Il consorzio ReLUIS ha partecipato attivamente alla campagna di comunicazione nazionale per la riduzione del rischio sismico “Terremoto io non rischio”, iniziativa promossa dal Dipartimento della Protezione Civile e dall’Anpas-Associazione Nazionale delle Pubbliche Assistenze con la collaborazione dell'Ingv Istituto Nazionale di geofisica e Vulcanologia (www.iononrischio.it).
Il 28 e 29 settembre oltre 3200 volontari di protezione civile sono stati presenti in 215 piazze, distribuite su quasi tutto il territorio nazionale, incluse Palermo, Napoli, Roma, Bologna, Milano, ecc., per sensibilizzare i propri concittadini sul rischio sismico.
Il capo dipartimento Gabrielli ha visitato numerose piazze sparse nel territorio nazionale, tra le quali Caserta in cui ha incontrato il Presidente di ReLUIS Gaetano Manfredi.
Gli esperti messi in campo dal consorzio ReLUIS hanno affiancato i volontari nella campagna di sensibilizzazione e divulgazione sulla prevenzione del rischio sismico. In particolare, Reluis ha avuto la responsabilità delle piazze della Basilicata, di gran parte della Campania e di alcune della Puglia, ma è stato presente con osservatori in molte piazze della Sicilia, Puglia, Lazio, Umbria, Veneto, Liguria e Piemonte.
La necessità di avviare un processo che conduca il cittadino ad essere parte attiva nella riduzione del rischio è emersa con chiarezza nelle due giornate in cui si è svolta l'iniziativa. L'iniziale scetticismo e la limitata sensibilità all'argomento sono stati in diverse piazze scalfiti, specie tra i più giovani, dalla presenza di informazioni utili, come quelle relative ai piani di emergenza comunali, negli allestimenti di alcuni contenuti multimediali e di un "totem" ovvero una installazione composta da scatoloni sovrapposti, colorati ed illustrati, contenete giochi ed interazioni sul rischio sismico. L'attenzione dei meno giovani è stata invece catturata dalla cosiddetta linea del tempo, una raccolta di immagini, articoli e scritti sugli eventi sismici che hanno caratterizzato il comune di interesse nel corso degli anni. Specie la documentazione fotografica ha spesso riportato alla memoria eventi, luoghi e giorni in cui l'emergenza sismica ha mobilitato intere comunità. Tanti i cittadini, specie nelle piazze dell'Irpinia, che hanno rimosso le macerie del tempo per far riaffiorare ricordi ed aneddoti da raccontare ai volontari e soprattutto alle nuove generazioni.
La diffusione della cultura della prevenzione tra i più giovani e la memoria del terremoto tra i più anziani possono costituire le migliori armi per preparare al meglio le nuove generazioni ad affrontare una emergenza sismica. In tal senso lo sforzo principale è stato e sarà nella direzione di superare l'atteggiamento fatalista, se non addirittura rassegnato, che viene spesso assunto nei confronti dei terremoti spiegando ai cittadini che, al contrario, la prevenzione è possibile, che oggi sono disponibili metodi, strumenti e tecniche per ridurre efficacemente e senza costi eccessivi gli effetti dei terremoti.

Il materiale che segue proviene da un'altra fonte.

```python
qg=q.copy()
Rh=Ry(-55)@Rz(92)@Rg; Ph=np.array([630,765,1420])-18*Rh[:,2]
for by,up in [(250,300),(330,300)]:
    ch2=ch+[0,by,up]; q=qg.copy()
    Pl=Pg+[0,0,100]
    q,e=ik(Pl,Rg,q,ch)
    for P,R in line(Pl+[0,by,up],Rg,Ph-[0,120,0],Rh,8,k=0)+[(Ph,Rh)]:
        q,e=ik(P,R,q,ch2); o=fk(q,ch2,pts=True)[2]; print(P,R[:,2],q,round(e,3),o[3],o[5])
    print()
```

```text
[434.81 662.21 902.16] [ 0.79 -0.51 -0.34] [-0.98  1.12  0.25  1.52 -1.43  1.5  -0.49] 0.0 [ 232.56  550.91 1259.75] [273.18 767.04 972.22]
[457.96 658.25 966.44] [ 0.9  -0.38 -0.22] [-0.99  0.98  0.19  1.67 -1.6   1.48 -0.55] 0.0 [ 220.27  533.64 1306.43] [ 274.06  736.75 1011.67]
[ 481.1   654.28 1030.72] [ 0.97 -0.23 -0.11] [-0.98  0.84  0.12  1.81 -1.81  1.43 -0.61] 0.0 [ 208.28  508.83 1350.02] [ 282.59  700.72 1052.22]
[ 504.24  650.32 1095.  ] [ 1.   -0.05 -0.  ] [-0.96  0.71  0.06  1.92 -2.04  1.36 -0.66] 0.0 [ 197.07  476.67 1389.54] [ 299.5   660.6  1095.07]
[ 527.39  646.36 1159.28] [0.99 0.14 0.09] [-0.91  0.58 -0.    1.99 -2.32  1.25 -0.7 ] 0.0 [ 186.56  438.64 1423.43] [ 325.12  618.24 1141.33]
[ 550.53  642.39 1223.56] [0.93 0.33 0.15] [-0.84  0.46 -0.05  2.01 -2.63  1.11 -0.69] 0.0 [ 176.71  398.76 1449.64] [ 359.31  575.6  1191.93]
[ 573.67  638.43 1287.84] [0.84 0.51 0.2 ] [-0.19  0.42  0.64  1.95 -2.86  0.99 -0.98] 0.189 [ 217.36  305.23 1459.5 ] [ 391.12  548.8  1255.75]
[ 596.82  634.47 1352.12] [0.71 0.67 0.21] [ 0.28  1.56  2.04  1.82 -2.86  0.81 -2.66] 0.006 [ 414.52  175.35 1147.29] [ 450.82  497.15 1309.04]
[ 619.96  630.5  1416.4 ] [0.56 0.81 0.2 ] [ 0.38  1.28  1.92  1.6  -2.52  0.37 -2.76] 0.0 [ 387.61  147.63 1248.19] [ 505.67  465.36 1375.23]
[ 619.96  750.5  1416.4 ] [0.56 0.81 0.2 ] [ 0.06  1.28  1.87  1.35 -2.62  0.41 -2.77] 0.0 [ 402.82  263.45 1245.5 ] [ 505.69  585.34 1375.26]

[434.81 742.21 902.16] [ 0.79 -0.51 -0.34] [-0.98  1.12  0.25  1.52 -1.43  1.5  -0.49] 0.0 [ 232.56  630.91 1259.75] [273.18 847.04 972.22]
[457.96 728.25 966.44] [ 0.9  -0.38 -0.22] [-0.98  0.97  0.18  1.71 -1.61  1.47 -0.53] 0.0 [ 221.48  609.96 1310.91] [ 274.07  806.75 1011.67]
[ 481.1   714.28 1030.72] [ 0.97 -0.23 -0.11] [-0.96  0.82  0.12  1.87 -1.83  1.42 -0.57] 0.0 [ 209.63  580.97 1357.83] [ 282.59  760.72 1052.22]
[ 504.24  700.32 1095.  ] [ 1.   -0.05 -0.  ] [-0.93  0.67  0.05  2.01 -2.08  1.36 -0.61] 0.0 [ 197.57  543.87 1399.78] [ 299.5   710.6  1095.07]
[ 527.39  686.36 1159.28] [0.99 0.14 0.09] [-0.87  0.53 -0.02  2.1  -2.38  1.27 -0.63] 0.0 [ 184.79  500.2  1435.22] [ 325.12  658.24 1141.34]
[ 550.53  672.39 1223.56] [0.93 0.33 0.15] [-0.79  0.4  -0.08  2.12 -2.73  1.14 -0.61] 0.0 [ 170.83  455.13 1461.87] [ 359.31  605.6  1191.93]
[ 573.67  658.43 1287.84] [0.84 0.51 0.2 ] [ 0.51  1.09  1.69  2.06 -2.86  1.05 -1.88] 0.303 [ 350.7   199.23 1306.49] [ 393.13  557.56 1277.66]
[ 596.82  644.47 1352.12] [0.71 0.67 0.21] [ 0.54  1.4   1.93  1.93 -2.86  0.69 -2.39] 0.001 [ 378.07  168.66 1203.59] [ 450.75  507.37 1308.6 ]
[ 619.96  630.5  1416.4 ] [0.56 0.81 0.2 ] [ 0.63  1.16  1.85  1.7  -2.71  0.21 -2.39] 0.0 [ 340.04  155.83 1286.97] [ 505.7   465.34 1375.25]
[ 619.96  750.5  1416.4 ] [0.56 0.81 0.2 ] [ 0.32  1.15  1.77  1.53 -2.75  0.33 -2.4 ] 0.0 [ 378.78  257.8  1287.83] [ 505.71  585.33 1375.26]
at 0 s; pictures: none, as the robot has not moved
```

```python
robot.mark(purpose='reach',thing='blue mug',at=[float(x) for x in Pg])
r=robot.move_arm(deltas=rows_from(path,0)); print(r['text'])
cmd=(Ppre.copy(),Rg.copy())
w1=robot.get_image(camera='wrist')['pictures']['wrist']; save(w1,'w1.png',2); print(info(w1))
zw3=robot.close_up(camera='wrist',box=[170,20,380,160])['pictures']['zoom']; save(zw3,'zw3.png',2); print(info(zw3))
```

Il capo dipartimento Gabrielli a Caserta con i proff. Cosenza e Manfredi.
 

Solofra - Piazza San Michele.
 

Caserta - Largo San Sebastiano.

Matera - Piazza Vittorio Veneto.
 

Potenza - Largo Trinità.

Palermo - Piazza Politeama.

Roma - Piazza del Popolo.


Ultimo aggiornamento ( Venerdì 04 Ottobre 2013 09:49 )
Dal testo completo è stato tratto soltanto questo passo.